Co-Creative Christianity does not define an organization with conditions for membership. It does not define a dogma or doctrine that must be believed uncritically and accepted based on faith alone. It does not define a belief system that must be accepted as a whole – as an all-or-nothing package – but leaves it up to the individual what he or she will accept. 

Co-Creative Christianity is an effort to explore the deeper meaning of what Jesus taught and what it means for people in today’s complex world. It is an initiative to offer understanding, insight and perspective that can enrich your life and help you grow toward a more full life experience. As such, Co-Creative Christianity is not a complete or closed belief system. It is an open-ended approach that can and will change over time, as society evolves and as the spiritual needs of individuals and groups change. It is a buffet where you can eat what appeals to you and leave the rest, coming back for more as the desire arises.

Co-Creative Christianity can be explored by anyone—religious or non-religious, Christian or non-Christian. It can be explored by members of any Christian church or sect. The only “condition” is a curiosity about life and the desire for a greater understanding.

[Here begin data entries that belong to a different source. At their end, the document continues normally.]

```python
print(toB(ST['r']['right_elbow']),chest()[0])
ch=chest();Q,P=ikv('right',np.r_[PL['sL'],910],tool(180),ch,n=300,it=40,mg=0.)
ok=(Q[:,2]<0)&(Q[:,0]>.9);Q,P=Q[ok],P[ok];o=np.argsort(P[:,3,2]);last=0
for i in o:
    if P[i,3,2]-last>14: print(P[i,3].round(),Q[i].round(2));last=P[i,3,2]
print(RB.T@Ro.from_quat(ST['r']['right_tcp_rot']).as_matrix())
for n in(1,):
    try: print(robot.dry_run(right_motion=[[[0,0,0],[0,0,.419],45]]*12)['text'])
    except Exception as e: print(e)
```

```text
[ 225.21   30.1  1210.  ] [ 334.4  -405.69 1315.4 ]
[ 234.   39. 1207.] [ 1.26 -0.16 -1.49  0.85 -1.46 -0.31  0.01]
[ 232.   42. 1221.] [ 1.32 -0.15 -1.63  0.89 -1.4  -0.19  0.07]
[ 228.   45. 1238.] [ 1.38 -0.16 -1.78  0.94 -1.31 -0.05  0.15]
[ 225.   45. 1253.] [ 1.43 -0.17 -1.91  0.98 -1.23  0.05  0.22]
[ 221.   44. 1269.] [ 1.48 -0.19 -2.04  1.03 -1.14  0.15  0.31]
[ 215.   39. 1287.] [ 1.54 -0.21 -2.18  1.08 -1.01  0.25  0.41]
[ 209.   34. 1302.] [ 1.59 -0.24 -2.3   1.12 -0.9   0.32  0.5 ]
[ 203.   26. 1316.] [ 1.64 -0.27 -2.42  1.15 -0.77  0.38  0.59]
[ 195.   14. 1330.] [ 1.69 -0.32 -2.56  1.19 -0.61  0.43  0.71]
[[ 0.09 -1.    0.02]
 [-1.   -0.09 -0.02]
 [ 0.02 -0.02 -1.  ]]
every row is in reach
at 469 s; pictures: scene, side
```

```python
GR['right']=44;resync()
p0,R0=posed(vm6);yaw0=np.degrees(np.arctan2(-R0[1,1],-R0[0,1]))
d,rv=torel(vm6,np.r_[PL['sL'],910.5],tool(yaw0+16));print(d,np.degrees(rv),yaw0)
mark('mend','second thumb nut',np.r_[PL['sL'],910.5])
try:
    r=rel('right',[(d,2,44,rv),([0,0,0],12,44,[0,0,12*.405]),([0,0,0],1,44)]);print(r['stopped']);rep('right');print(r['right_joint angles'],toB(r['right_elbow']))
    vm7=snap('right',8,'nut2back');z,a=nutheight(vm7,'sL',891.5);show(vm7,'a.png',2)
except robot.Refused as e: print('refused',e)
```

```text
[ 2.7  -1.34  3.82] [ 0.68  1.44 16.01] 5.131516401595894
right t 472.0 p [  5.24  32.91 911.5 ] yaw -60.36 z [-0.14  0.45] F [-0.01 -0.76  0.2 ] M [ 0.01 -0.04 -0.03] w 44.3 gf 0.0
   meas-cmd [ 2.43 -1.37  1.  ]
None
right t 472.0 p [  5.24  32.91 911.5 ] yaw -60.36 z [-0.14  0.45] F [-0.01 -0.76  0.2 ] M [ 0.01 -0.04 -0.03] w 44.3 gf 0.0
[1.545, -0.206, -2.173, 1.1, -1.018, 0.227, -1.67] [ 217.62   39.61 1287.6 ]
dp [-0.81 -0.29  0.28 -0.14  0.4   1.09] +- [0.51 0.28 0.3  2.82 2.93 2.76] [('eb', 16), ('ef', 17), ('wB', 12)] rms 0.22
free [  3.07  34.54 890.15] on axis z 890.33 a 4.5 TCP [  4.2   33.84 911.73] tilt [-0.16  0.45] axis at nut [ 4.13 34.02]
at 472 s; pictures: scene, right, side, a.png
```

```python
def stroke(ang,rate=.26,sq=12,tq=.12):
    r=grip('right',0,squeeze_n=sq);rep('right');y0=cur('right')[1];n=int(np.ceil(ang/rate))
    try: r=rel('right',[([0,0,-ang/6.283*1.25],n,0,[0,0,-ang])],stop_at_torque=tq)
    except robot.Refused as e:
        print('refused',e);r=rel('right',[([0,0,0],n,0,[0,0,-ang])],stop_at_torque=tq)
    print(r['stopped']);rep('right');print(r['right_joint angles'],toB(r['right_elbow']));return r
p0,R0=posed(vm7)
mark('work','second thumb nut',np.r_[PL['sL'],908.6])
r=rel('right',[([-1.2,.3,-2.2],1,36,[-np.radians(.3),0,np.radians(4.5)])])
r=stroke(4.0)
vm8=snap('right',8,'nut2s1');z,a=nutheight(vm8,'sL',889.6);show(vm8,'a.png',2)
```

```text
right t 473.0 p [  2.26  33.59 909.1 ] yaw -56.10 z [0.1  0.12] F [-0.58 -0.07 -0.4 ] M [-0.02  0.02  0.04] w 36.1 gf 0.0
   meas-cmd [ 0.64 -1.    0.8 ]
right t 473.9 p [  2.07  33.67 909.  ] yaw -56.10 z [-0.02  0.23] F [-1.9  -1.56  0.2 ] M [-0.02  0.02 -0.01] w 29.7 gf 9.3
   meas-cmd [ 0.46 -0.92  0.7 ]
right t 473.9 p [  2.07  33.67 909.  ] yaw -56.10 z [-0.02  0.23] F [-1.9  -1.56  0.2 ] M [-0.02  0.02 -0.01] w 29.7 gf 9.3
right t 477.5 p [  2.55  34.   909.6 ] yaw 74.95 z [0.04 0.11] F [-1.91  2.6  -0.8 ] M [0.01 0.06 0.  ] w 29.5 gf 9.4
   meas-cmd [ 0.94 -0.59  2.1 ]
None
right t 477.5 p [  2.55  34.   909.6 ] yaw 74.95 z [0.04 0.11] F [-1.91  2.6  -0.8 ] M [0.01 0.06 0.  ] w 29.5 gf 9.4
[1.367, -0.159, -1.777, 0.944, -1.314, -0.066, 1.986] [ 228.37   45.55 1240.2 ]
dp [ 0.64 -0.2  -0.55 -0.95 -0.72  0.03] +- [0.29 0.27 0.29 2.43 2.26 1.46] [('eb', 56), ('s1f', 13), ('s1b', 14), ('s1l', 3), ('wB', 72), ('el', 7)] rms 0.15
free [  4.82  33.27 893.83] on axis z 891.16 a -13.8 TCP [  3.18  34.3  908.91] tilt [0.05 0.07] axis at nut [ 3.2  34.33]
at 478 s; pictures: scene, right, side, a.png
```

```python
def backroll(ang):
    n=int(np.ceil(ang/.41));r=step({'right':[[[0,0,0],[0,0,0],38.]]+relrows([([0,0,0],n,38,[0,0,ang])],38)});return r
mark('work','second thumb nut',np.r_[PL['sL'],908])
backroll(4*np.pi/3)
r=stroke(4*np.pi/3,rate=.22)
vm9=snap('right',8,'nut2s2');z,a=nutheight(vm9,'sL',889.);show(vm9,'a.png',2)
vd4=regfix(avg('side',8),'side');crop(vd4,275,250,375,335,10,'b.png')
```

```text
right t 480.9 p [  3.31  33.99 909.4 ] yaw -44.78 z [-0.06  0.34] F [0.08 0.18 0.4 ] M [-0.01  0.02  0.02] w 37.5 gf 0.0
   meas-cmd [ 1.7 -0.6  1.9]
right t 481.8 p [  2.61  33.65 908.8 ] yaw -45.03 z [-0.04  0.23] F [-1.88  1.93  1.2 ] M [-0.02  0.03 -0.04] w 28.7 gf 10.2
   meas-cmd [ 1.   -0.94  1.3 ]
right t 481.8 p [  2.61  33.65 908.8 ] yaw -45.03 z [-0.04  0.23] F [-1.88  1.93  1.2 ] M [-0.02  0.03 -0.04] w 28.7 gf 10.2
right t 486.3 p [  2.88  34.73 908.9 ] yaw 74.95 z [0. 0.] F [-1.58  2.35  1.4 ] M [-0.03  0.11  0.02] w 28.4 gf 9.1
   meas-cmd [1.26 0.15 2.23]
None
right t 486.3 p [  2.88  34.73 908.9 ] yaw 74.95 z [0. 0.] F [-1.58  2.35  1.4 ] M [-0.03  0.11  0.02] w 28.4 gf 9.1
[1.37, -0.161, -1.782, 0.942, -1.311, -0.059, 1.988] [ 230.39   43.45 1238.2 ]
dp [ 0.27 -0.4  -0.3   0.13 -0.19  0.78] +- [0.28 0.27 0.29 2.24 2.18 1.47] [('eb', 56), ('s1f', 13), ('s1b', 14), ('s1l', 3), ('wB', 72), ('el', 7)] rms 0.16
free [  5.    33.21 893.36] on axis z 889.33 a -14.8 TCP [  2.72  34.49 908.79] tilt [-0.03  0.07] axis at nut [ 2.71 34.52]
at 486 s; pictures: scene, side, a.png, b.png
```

The very basis for Co-Creative Christianity is the following:

  • We recognize and consciously acknowledge that we do not have the full understanding of God, life and the teachings of Jesus.
  • We acknowledge that there is more to understand than what we have received so far.
  • We acknowledge that we have been given ways to acquire this greater understanding.
  • We acknowledge our desire to attain this greater understanding, so that we can use it to enrich our life experience.
  • We acknowledge our willingness to seek this understanding, even if it prompts us to look beyond the world view or belief system in which we are currently comfortable (or not so comfortable).

 

We must be as open-minded as the early followers of Jesus

Co-Creative Christianity acknowledges that as human beings we have a tendency to look at life from a certain perspective, a certain vantage point, a certain mental box. We also tend to generalize and think that our particular perspective is universal, meaning that other people – even those in different locations in the space-time continuum – look at everything the same way we do (and if not, they should). It is easy to look back at the time of Jesus and think that his early followers looked at him as we have been conditioned to look at him in the modern world. This, of course, is not historically accurate.

The early followers of Jesus had a vastly different world view than we have today. They likely had a vastly different view on religion and spirituality than we have today. As one obvious difference, there was no Christianity at the time of Jesus. Christianity was not a clearly defined religion with doctrines, an organizational structure, cathedrals and churches. There was not even a Bible as we know it today. 

We have been conditioned to think of Jesus as a man who always had immaculate clothing and well-trimmed hair and beard. We might even have come to think that he had a halo around his head and thus was instantly recognizable. Yet the historical reality is that there was nothing about Jesus’ appearance that set him apart from other men. This is even demonstrated in the scriptures, as the soldiers who came to arrest Jesus needed Judas to point him out to them. 

Given that there was no Christianity at the time, it is also clear that Jesus had no outer claim to authority. In fact, Jesus was repeatedly denounced and challenged by the hierarchy of the established religion of his time. It seems fairly reasonable to conclude that representatives of the established religion played a key role in having Jesus condemned to death and crucified. It is also clear that the established religion did everything in its power to prevent people from following Jesus. Thus, it is clear that those who were obedient to the external religion would not have dared to follow Jesus.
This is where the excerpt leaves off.